Despite the existing challenges associated with the high cost of some nanomaterials and the difficulties of scaling technologies, the advantages of nanomodified solutions are obvious. They allow not only to increase the efficiency of the drilling process, but also to reduce the environmental impact, which corresponds to modern trends in "green" technologies in the oil and gas industry.

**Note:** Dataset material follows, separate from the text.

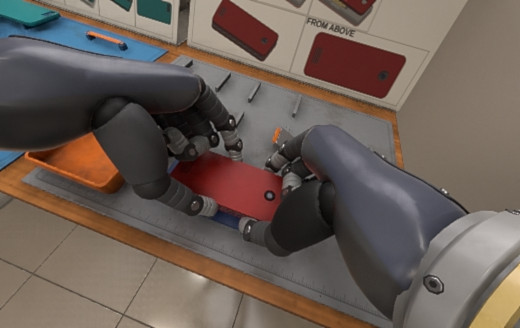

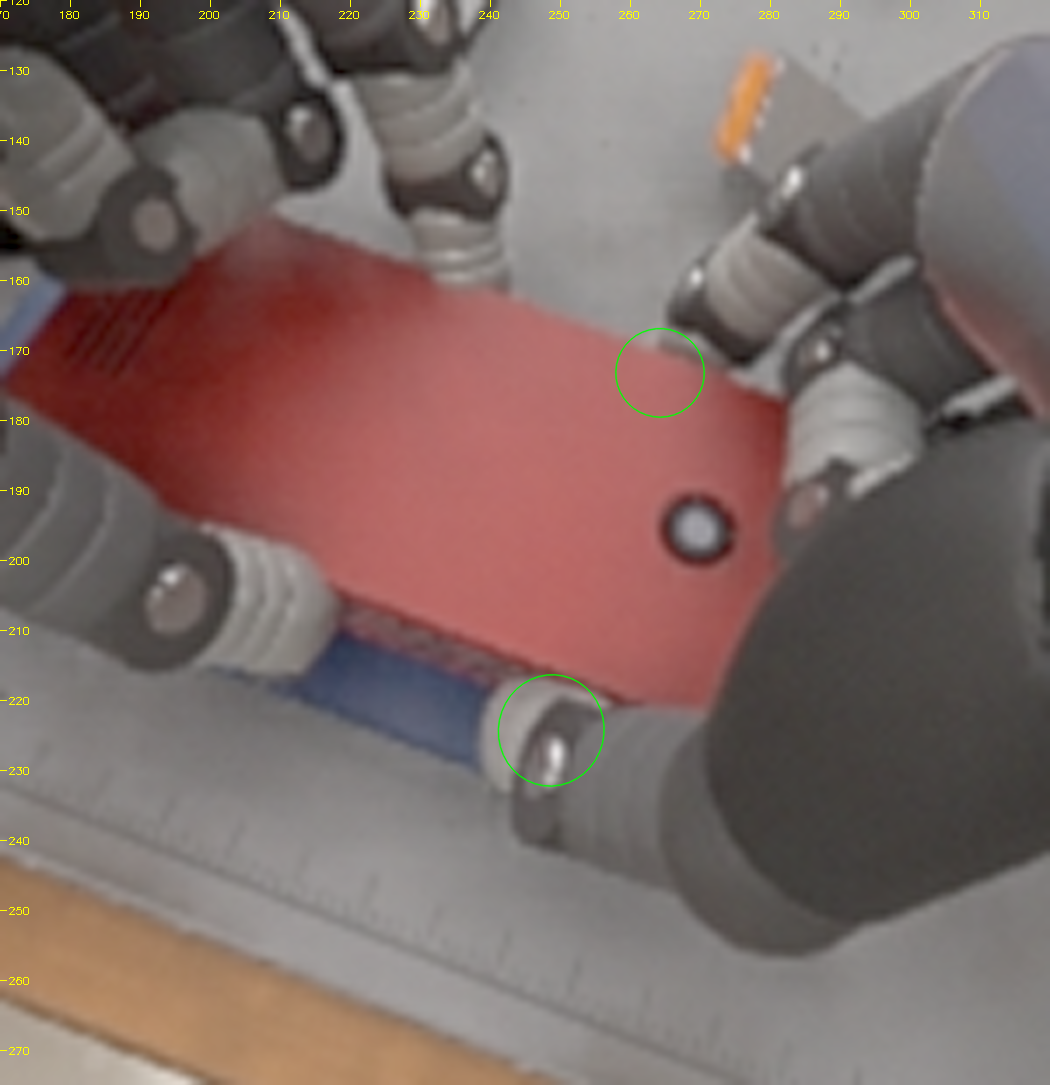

Prospects for the development of this area are associated with the creation of more affordable nanomaterials, the development of adaptive ("smart") systems and the introduction of digital technologies for the design and optimization of compositions. Given the rapid development of nanotechnology in recent years, we can expect the emergence of fundamentally new solutions in this area in the near future. Thus, nanomodified drilling fluids are a promising direction that can radically change approaches to well construction in the 21st century. Their further development and implementation will contribute to increasing the efficiency and safety of drilling processes, as well as reducing the impact on the environment.

References:

1. Amanullah M., Al-Tahini A.M. (2009). Nano-Technology – Its Significance in Smart Fluid Development for Oil and Gas Field Application. SPE 126102, SPE Saudi Arabia Section Technical Symposium.

2. Hoelscher K.P. et al. (2012). Application of Nanoparticles in Drilling Fluids. SPE 157031, SPE International Oilfield Nanotechnology Conference.

3. Sensoy T. et al. (2009). Minimizing Water Invasion in Shale Using Nanoparticles. SPE 124429, SPE Annual Technical Conference and Exhibition.

4. Jung Y. et al. (2011). Improvement of Rheological Properties of Drilling Fluids Using Nanoparticles. Journal of Nanoscience and Nanotechnology, 11(1), 690-694.

5. Li M.C. et al. (2015). Cellulose Nanocrystals and Polyanionic Cellulose as Additives in Bentonite Water-Based Drilling Fluids. SPE 174068, SPE Annual Technical Conference and Exhibition.

6. Barry M.M. et al. (2015). Nanoparticle-Based Drilling Fluids for Minimizing Formation Damage in HP/HT Applications. SPE 173932, SPE International Symposium on Oilfield Chemistry.